When people asked how he did it, Feynman claimed that his secret weapon was not his intelligence, but rather a strategy he learned in high school. According to Feynman, his high school physics teacher asked him to stay after class one day and gave him a challenge.
“Feynman,” the teacher said, “you talk too much and you make too much noise. I know why. You’re bored. So I’m going to give you a book. You go up there in the back, in the corner, and study this book, and when you know everything that’s in this book, you can talk again.”
So each day, Feynman would hide in the back of the classroom and study the book—Advanced Calculus by Woods—while the rest of the class continued with their regular lessons.

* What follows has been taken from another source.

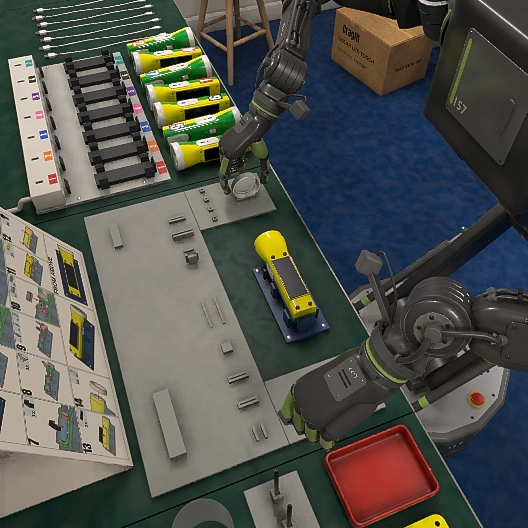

And it was while studying this old calculus textbook that Feynman began to develop his own set of mental models.
“That book showed how to differentiate parameters under the integral sign,” Feynman wrote. “It turns out that’s not taught very much in the universities; they don’t emphasize it. But I caught on how to use that method, and I used that one damn tool again and again. So because I was self-taught using that book, I had peculiar methods of doing integrals.”
“The result was, when the guys at MIT or Princeton had trouble doing a certain integral, it was because they couldn’t do it with the standard methods they had learned in school. If it was a contour integration, they would have found it; if it was a simple series expansion, they would have found it. Then I come along and try differentiating under the integral sign, and often it worked. So I got a great reputation for doing integrals, only because my box of tools was different from everybody else’s, and they had tried all their tools on it before giving the problem to me.”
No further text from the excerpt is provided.